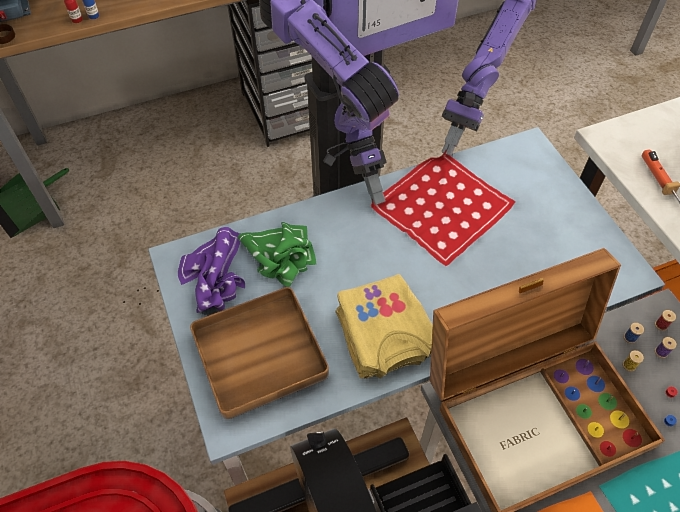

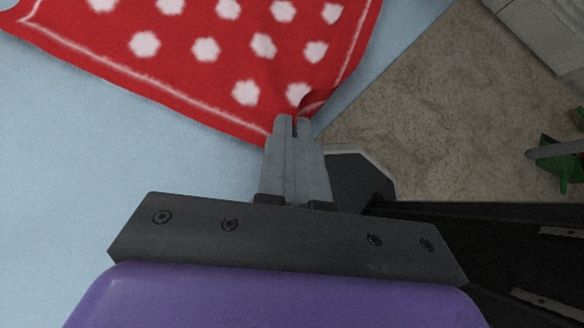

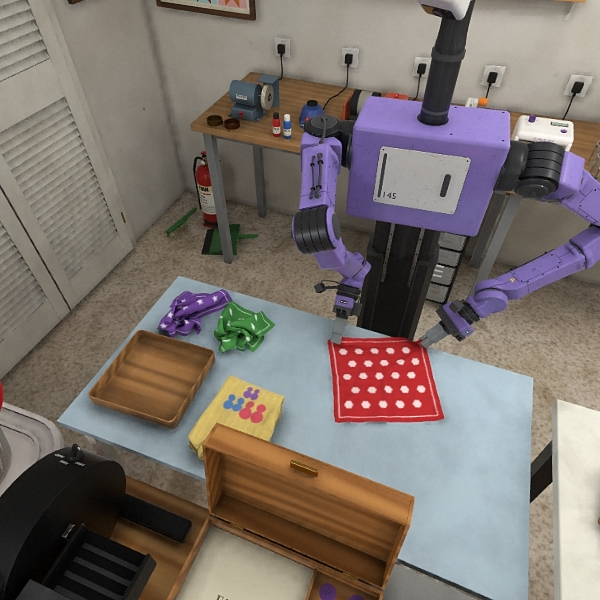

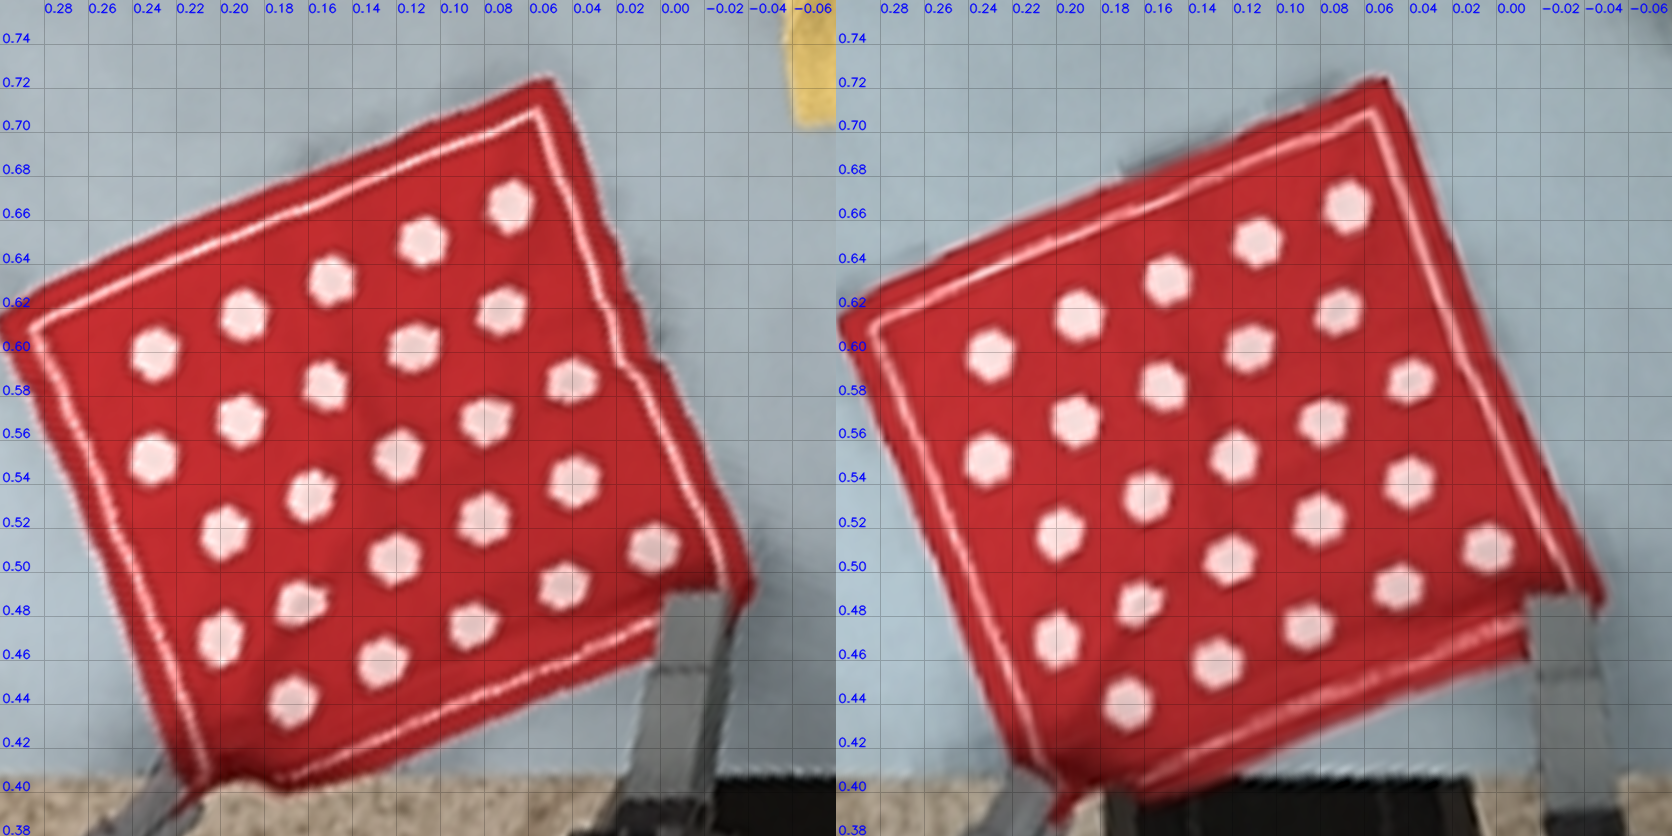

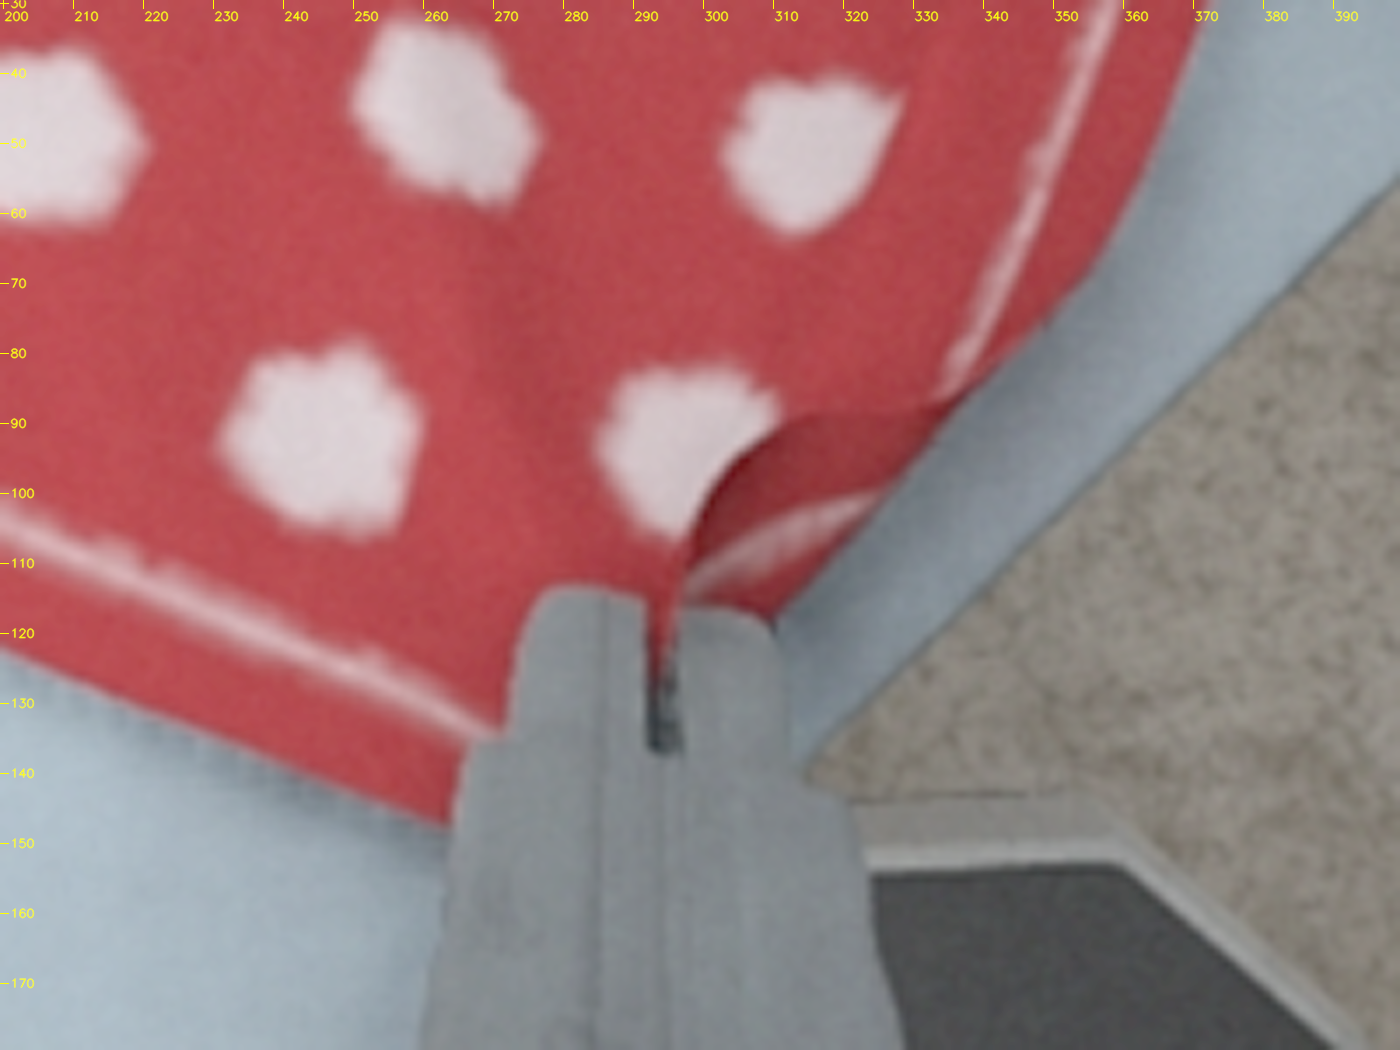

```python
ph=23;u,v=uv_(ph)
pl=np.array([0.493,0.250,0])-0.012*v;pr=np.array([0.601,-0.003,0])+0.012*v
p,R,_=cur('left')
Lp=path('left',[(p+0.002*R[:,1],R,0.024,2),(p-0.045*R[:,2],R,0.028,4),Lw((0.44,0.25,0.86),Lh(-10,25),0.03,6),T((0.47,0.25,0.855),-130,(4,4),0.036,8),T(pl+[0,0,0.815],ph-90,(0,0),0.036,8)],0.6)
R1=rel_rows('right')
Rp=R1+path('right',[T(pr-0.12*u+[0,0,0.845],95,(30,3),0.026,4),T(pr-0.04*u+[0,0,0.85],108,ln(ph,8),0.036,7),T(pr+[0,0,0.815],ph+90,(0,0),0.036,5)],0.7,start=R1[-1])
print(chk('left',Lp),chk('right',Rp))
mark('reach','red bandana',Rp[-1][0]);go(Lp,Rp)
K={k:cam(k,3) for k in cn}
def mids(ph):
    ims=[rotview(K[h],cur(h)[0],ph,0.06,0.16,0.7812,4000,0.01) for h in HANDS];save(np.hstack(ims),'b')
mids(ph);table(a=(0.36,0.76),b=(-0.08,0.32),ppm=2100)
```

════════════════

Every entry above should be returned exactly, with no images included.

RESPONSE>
```python
ph=23;u,v=uv_(ph)
pl=np.array([0.493,0.250,0])-0.012*v;pr=np.array([0.601,-0.003,0])+0.012*v
p,R,_=cur('left')
Lp=path('left',[(p+0.002*R[:,1],R,0.024,2),(p-0.045*R[:,2],R,0.028,4),Lw((0.44,0.25,0.86),Lh(-10,25),0.03,6),T((0.47,0.25,0.855),-130,(4,4),0.036,8),T(pl+[0,0,0.815],ph-90,(0,0),0.036,8)],0.6)
R1=rel_rows('right')
Rp=R1+path('right',[T(pr-0.12*u+[0,0,0.845],95,(30,3),0.026,4),T(pr-0.04*u+[0,0,0.85],108,ln(ph,8),0.036,7),T(pr+[0,0,0.815],ph+90,(0,0),0.036,5)],0.7,start=R1[-1])
print(chk('left',Lp),chk('right',Rp))
mark('reach','red bandana',Rp[-1][0]);go(Lp,Rp)
K={k:cam(k,3) for k in cn}
def mids(ph):
    ims=[rotview(K[h],cur(h)[0],ph,0.06,0.16,0.7812,4000,0.01) for h in HANDS];save(np.hstack(ims),'b')
mids(ph);table(a=(0.36,0.76),b=(-0.08,0.32),ppm=2100)
```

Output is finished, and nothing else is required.